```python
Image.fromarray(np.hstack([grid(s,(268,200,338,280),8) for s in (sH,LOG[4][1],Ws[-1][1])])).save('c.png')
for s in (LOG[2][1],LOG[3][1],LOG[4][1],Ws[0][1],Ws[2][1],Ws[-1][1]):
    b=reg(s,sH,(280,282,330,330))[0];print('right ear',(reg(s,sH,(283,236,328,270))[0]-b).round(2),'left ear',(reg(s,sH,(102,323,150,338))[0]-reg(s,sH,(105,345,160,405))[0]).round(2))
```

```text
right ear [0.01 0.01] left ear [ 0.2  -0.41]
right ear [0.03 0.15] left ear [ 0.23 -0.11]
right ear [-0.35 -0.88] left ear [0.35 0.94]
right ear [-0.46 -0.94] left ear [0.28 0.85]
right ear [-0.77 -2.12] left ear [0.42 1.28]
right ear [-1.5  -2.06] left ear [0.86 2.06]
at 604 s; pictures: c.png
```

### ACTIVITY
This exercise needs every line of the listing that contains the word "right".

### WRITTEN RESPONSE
    b=reg(s,sH,(280,282,330,330))[0];print('right ear',(reg(s,sH,(283,236,328,270))[0]-b).round(2),'left ear',(reg(s,sH,(102,323,150,338))[0]-reg(s,sH,(105,345,160,405))[0]).round(2))
right ear [0.01 0.01] left ear [ 0.2  -0.41]
right ear [0.03 0.15] left ear [ 0.23 -0.11]
right ear [-0.35 -0.88] left ear [0.35 0.94]
right ear [-0.46 -0.94] left ear [0.28 0.85]
right ear [-0.77 -2.12] left ear [0.42 1.28]
right ear [-1.5  -2.06] left ear [0.86 2.06]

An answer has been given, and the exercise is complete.